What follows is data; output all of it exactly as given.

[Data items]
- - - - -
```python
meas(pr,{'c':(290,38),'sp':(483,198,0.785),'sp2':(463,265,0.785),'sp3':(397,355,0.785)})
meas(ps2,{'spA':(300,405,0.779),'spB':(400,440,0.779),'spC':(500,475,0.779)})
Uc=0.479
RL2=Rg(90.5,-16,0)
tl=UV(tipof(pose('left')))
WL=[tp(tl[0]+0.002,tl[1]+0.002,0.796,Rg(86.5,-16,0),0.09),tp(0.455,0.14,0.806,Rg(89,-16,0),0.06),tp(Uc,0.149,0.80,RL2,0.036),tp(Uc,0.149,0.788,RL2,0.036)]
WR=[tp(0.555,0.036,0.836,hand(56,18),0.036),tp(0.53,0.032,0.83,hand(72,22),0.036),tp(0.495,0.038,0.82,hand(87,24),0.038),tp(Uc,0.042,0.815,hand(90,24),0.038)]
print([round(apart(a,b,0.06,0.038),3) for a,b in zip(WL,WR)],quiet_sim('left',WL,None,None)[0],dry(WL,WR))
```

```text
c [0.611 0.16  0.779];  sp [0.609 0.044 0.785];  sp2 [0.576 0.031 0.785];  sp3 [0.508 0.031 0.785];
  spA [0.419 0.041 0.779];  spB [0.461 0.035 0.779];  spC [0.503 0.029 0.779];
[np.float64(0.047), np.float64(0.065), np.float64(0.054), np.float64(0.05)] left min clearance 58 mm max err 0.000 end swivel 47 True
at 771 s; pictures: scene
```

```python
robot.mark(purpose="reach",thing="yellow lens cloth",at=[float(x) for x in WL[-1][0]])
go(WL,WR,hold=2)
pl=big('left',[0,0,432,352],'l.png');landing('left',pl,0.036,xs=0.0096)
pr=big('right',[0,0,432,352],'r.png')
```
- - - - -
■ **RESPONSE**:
```python
meas(pr,{'c':(290,38),'sp':(483,198,0.785),'sp2':(463,265,0.785),'sp3':(397,355,0.785)})
meas(ps2,{'spA':(300,405,0.779),'spB':(400,440,0.779),'spC':(500,475,0.779)})
Uc=0.479
RL2=Rg(90.5,-16,0)
tl=UV(tipof(pose('left')))
WL=[tp(tl[0]+0.002,tl[1]+0.002,0.796,Rg(86.5,-16,0),0.09),tp(0.455,0.14,0.806,Rg(89,-16,0),0.06),tp(Uc,0.149,0.80,RL2,0.036),tp(Uc,0.149,0.788,RL2,0.036)]
WR=[tp(0.555,0.036,0.836,hand(56,18),0.036),tp(0.53,0.032,0.83,hand(72,22),0.036),tp(0.495,0.038,0.82,hand(87,24),0.038),tp(Uc,0.042,0.815,hand(90,24),0.038)]
print([round(apart(a,b,0.06,0.038),3) for a,b in zip(WL,WR)],quiet_sim('left',WL,None,None)[0],dry(WL,WR))
```

```text
c [0.611 0.16  0.779];  sp [0.609 0.044 0.785];  sp2 [0.576 0.031 0.785];  sp3 [0.508 0.031 0.785];
  spA [0.419 0.041 0.779];  spB [0.461 0.035 0.779];  spC [0.503 0.029 0.779];
[np.float64(0.047), np.float64(0.065), np.float64(0.054), np.float64(0.05)] left min clearance 58 mm max err 0.000 end swivel 47 True
at 771 s; pictures: scene
```

```python
robot.mark(purpose="reach",thing="yellow lens cloth",at=[float(x) for x in WL[-1][0]])
go(WL,WR,hold=2)
pl=big('left',[0,0,432,352],'l.png');landing('left',pl,0.036,xs=0.0096)
pr=big('right',[0,0,432,352],'r.png')
```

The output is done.